Não se engane. Apesar das rugas e de toda aquela realidade pesando nos ombros, Jesse e Celine ainda são os mesmos. Só que diferentes. Confuso? Contraditório? Assim o são também os protagonistas de Antes da meia-noite, sequência de Antes do Amanhecer e Antes do Pôr-do-sol, que se já não apresenta tão latente o romantismo do primeiro, também não soa tão melancólico quanto o segundo.

O terceiro filme dirigido por Richard Linklater e protagonizado por Julie Delpy e Ethan Hawke é verdadeiro, sem deixar de lado os ingredientes que cativaram o público mais de 15 anos atrás: diálogos bem elaborados e um entrosamento perfeito entre os atores principais. Para quem pensava que nada mais havia para extrair de uma história que foge dos clichês românticos, Linklater mostra que ainda era possível sim dar mais um passo adiante. Juntos, os três filmes são quase um tratado de psicologia, um compêndio da complexidade do ser humano durante um relacionamento amoroso.

Para os pouco familiarizados com a história, basta dizer que o norte-americano Jesse conhece a jovem francesa Celine em um trem, nos idos de 1994, e resolve convidá-la para um passeio por Viena, até que os dois se despeçam na manhã seguinte (Antes do Amanhecer). É o suficiente para o começo do romance, que sobrevive na expectativa do reencontro. Dez anos depois isso finalmente acontece: em Paris, Celine revê Jesse, agora escritor, casado e com um filho. Aos poucos, eles expõem as cicatrizes deixadas por um amor não vivido, mas que, finalmente, parece ter conseguido a sua chance de acontecer (Antes do pôr-do-sol).

Sete anos depois, Jesse e Celine são como o casal após o “e viveram felizes para sempre”. De fato conseguem construir juntos uma vida, com gêmeas e um filho do primeiro casamento do escritor, mas várias pendências emocionais. Antes da meia-noite pode soar realista demais para quem prefere mergulhar em romances açucarados, mas é autêntico e encantador ao seu modo. E mesmo sobrecarregados pelas agruras da vida real, em vários momentos Jesse e Celine — os do primeiro filme — conseguem se sobressair.

Linklater ainda parece firme no propósito de mostrar o essencial dessa história: a sintonia entre os protagonistas.
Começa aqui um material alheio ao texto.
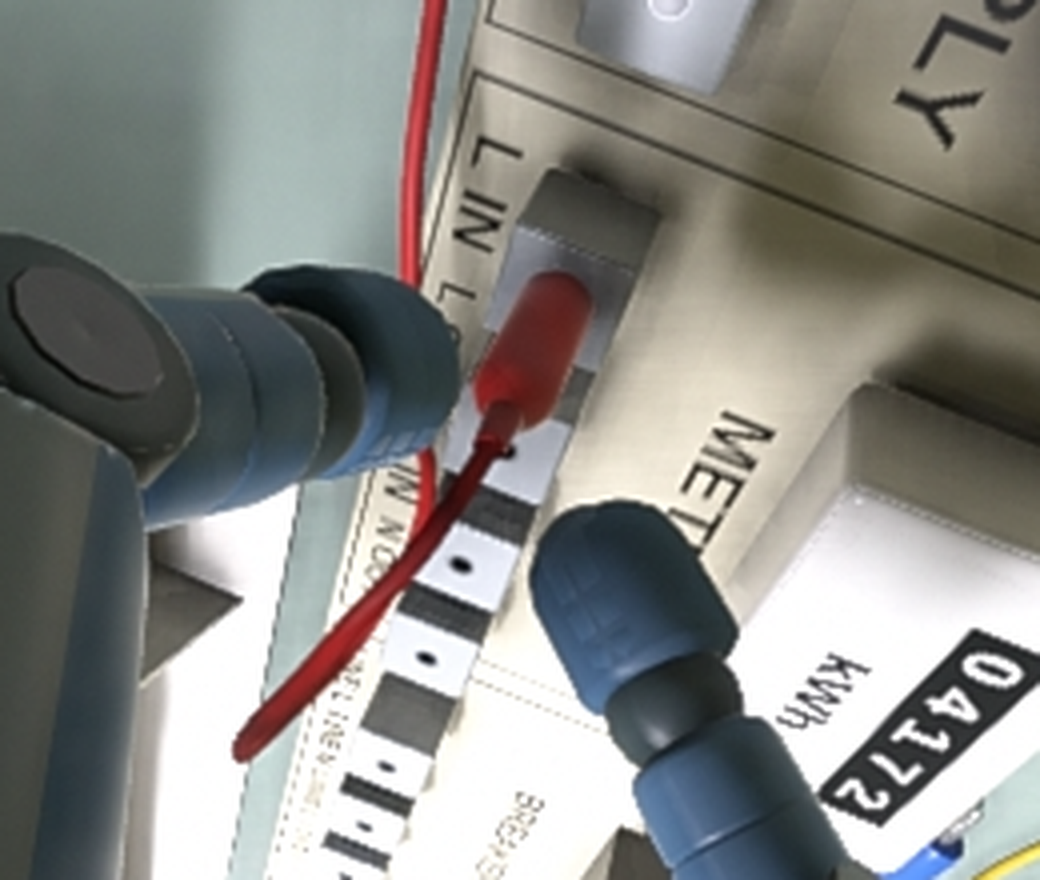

Não desvia a atenção do espectador com belas paisagens — Viena, Paris e agora a Grécia são cenários apresentados em segundo plano, sem o apelo para seus grandes atrativos — ou personagens desnecessários — embora neste terceiro filme o elenco tenha aumentado. A relação entre o casal é sustentada no diálogo, na palavra, e isso se mantém no terceiro filme, embora, dessa vez, não se possa ignorar o que circunda esse relacionamento — o que é evidenciado na angústia que Jesse sente por não estar mais presente na vida do filho Henry.

Antes da meia-noite — assim como os dois outros filmes — é como uma pausa necessária em uma época que parece refém do tempo. Se o relógio diminuiu seu ritmo para que eles se conhecessem e se encantassem um pelo outro e depois revivessem aquele romance 10 anos depois, neste terceiro filme não é diferente. Com toda a carga que o cotidiano os impõe, quando estão caminhando e conversando sobre os mais diversos assuntos, tornam os ponteiros mais lentos. Podem avançar e retroceder. E continuam sendo encantadores.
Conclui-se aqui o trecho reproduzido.